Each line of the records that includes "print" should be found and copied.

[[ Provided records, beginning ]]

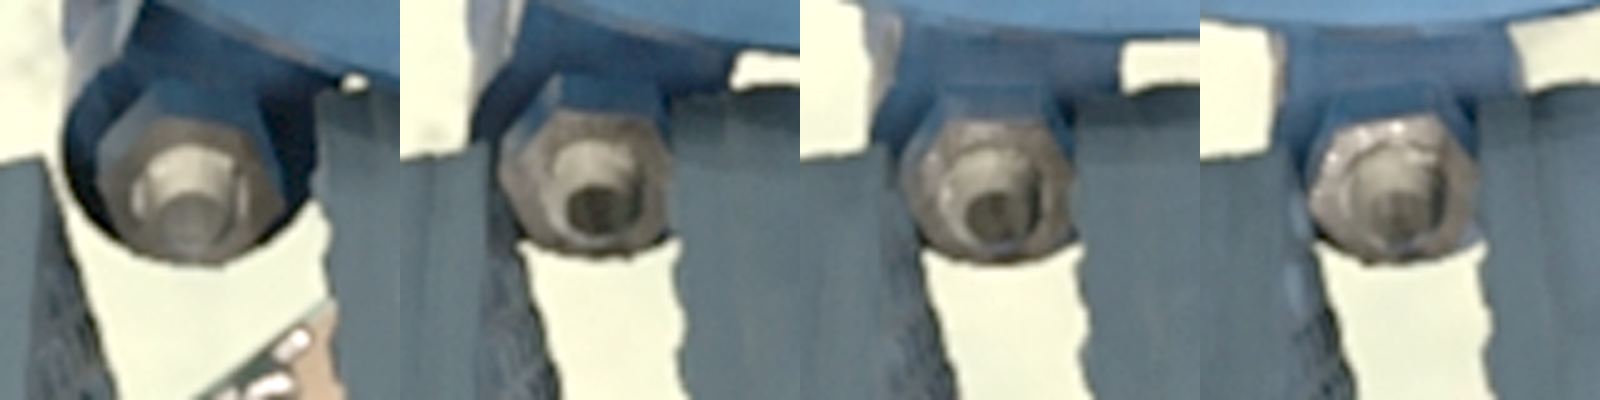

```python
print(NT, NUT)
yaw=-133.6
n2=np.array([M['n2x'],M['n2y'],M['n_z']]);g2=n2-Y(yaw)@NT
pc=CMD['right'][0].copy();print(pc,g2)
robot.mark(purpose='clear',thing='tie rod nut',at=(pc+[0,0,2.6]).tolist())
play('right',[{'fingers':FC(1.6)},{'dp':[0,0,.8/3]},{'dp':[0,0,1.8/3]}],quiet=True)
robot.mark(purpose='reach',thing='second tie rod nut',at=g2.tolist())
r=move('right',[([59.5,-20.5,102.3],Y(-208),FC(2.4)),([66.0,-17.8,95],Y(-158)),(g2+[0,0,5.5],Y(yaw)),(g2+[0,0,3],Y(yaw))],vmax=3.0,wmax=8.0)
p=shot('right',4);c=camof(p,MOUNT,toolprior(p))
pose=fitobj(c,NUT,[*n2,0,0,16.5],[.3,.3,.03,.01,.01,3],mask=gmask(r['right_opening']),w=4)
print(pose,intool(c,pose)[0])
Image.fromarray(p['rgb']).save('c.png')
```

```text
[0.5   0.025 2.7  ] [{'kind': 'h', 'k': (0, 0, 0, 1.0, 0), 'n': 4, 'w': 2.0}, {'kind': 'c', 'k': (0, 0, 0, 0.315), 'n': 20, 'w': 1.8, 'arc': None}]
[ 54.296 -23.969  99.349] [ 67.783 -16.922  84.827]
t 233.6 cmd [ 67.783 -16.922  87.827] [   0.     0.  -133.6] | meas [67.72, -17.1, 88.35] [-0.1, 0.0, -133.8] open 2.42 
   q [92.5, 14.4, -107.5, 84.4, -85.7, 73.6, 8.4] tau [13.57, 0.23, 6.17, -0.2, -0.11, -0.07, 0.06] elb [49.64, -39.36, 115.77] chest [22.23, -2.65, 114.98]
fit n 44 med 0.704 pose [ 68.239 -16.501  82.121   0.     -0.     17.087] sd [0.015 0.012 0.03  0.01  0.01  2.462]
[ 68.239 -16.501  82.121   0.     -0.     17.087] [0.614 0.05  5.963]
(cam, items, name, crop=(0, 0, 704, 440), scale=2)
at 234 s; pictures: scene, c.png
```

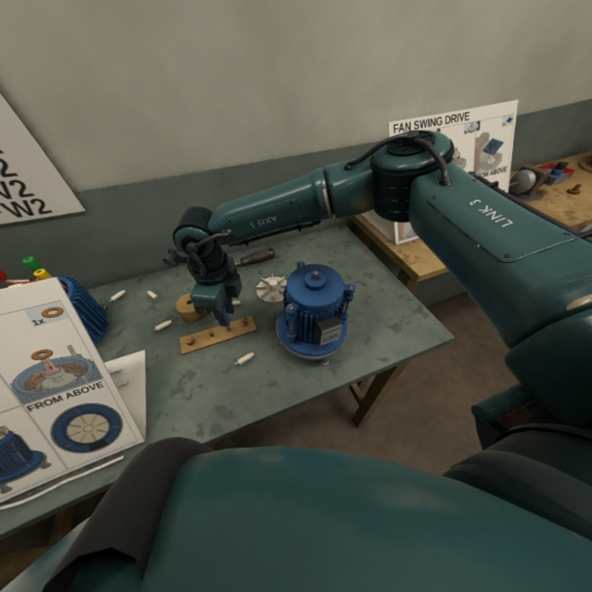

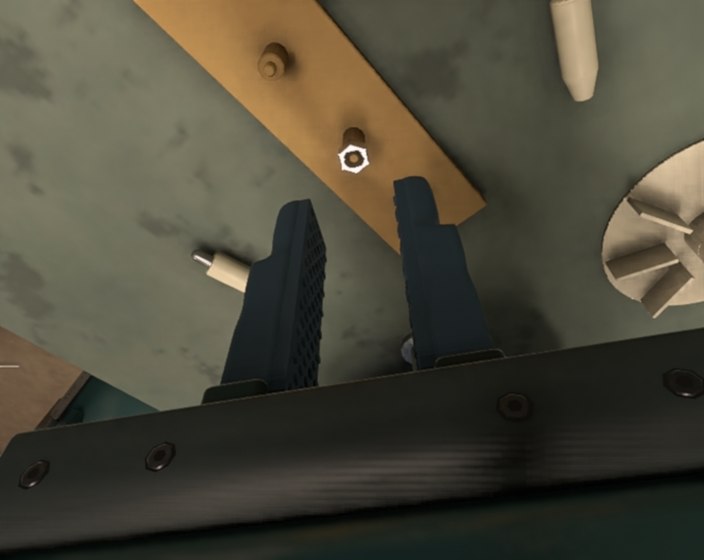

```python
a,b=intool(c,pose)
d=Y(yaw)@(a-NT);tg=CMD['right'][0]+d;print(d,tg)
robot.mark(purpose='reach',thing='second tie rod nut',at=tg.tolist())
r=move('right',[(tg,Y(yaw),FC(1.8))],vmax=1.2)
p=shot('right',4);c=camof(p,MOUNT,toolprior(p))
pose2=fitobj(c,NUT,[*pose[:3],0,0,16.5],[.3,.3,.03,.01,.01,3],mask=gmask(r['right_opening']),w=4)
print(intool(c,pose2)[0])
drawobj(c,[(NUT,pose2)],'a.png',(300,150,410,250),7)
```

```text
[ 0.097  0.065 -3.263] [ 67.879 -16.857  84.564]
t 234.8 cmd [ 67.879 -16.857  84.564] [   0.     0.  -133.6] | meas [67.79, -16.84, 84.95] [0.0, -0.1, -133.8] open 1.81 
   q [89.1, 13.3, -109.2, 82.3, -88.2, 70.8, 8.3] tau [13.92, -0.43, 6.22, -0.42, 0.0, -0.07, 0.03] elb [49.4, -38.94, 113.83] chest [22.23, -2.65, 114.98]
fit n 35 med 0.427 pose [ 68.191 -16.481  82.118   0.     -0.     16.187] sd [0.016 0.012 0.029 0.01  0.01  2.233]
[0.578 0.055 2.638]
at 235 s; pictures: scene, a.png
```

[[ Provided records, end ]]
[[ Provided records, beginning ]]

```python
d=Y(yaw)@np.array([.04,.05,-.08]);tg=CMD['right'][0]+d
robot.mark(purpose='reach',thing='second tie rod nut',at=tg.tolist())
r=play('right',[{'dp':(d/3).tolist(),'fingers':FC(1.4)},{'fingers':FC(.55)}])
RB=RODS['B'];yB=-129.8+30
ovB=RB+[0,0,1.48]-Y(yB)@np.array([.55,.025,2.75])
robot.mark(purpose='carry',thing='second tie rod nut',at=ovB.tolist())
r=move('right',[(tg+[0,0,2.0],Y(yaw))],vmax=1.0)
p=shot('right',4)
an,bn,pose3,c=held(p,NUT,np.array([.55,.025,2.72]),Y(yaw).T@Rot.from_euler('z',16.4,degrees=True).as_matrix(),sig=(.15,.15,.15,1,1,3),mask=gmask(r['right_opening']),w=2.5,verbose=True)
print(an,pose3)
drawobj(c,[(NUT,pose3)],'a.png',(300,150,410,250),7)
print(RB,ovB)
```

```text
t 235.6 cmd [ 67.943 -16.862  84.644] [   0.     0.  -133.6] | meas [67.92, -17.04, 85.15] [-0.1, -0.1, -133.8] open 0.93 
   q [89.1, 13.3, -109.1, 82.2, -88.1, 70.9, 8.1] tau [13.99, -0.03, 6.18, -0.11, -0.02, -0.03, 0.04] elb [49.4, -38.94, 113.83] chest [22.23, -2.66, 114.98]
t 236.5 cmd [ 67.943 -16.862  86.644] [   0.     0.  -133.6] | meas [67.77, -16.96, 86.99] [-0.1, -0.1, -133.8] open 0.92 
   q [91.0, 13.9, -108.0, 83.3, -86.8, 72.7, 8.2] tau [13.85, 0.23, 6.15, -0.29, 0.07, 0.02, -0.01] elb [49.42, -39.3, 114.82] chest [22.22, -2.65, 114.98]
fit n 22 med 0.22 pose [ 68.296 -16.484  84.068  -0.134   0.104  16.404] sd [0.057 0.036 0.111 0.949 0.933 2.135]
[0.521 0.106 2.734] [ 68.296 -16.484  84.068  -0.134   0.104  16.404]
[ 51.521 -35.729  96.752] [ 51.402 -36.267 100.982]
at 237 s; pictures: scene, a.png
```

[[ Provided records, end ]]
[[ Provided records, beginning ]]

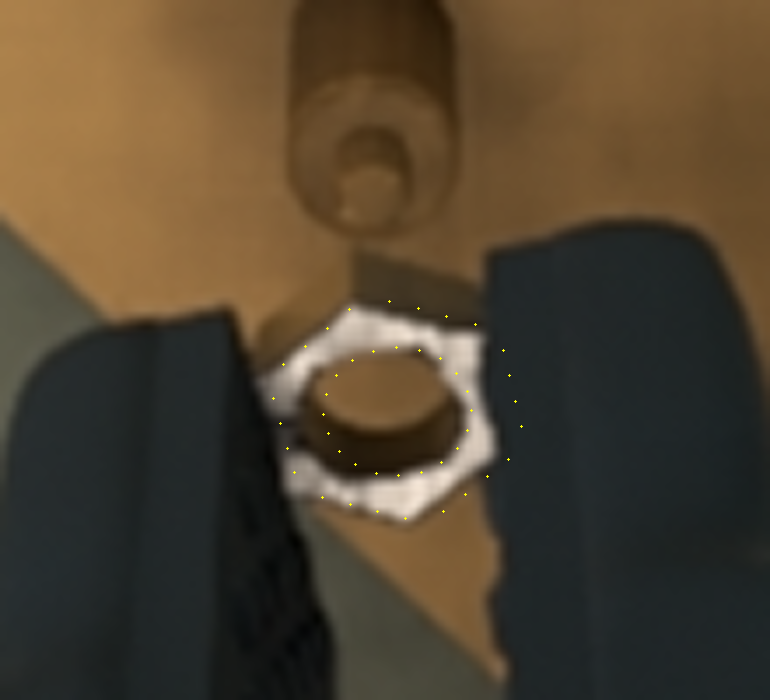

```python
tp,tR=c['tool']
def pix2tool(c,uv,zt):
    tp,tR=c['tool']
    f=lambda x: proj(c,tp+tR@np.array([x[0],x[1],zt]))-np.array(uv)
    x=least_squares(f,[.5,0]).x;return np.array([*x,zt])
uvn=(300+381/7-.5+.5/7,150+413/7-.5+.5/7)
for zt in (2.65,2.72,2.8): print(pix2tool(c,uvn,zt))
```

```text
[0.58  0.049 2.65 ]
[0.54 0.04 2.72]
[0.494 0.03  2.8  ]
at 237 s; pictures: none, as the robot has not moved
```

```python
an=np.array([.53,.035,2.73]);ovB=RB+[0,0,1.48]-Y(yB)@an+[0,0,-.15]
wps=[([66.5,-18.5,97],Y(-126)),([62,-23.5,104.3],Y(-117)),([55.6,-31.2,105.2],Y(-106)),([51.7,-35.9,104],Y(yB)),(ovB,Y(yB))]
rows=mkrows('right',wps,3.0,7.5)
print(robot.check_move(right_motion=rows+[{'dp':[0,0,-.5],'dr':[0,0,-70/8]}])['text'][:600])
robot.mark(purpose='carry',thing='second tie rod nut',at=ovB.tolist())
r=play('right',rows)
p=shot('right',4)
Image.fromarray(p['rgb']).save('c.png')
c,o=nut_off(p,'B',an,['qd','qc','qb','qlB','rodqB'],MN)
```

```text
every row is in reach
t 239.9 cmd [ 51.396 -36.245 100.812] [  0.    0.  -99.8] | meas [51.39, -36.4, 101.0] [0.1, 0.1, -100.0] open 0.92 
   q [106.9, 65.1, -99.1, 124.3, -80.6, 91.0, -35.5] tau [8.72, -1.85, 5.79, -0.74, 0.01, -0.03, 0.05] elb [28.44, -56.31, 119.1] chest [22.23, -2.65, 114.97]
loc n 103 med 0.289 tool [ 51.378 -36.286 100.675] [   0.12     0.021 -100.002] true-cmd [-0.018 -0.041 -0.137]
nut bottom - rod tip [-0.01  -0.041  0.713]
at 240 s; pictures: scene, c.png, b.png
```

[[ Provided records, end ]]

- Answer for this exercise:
print(NT, NUT)
pc=CMD['right'][0].copy();print(pc,g2)
print(pose,intool(c,pose)[0])
d=Y(yaw)@(a-NT);tg=CMD['right'][0]+d;print(d,tg)
print(intool(c,pose2)[0])
print(an,pose3)
print(RB,ovB)
for zt in (2.65,2.72,2.8): print(pix2tool(c,uvn,zt))
print(robot.check_move(right_motion=rows+[{'dp':[0,0,-.5],'dr':[0,0,-70/8]}])['text'][:600])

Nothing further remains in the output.